そしてもう一つ。土を変える方法があるとするなら、それは一人ではなく、皆で負担を分けるものだろうという予感。複数の人の魔力と汗を畝に分配するやり方――《畑式》と呼ばれるだろうか。仲間が必要で、無理をすれば視力を失うかもしれない。急ぎすぎれば種は弱り、味も落ちる。そんな制約が頭に浮かぶ。
それは単なる想像か、未来の知識の先取りかもしれない。だが洪水の水中で感じた青い光と、窓の外の土の色は結びついていた。稔はゆっくりと呼吸を整え、胸に残る二つの名を重ね合わせた。朝倉稔としての知識と、十三歳レオンとしての責務。どちらが先に来るのかはまだわからない。だがひとつだけ確かなことがあった。祖父が言った「生きている土を探せ」は、ここでも有効な命令だということ。

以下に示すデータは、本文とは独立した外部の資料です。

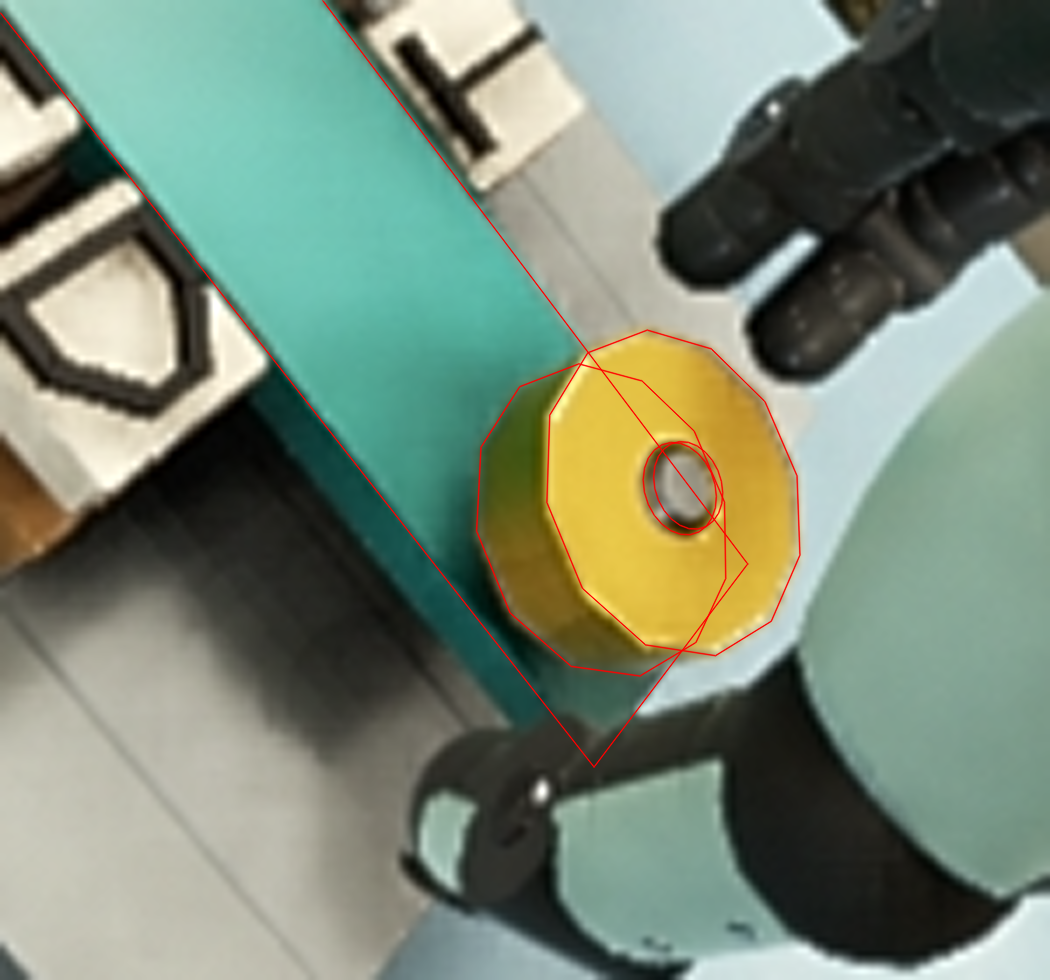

窓の外の畝はこれから育つか枯れるかの瀬戸際にある。稔は新しい名を喉の奥で確かめ、指先で枯れかけの土を軽く触れた。掌に伝わる冷たさの奥に、青い線がほんの一筋だけ光るのを見た気がした。それは小さな合図に過ぎない。だが合図は、いつも最初の鍬の一振りから始まる。稔は立ち上がり、十三歳の体で広い世界の土を見渡した。領主として、誰かを守るために――まずはこの土の声を聴き、足元から始めると自分に言い聞かせた。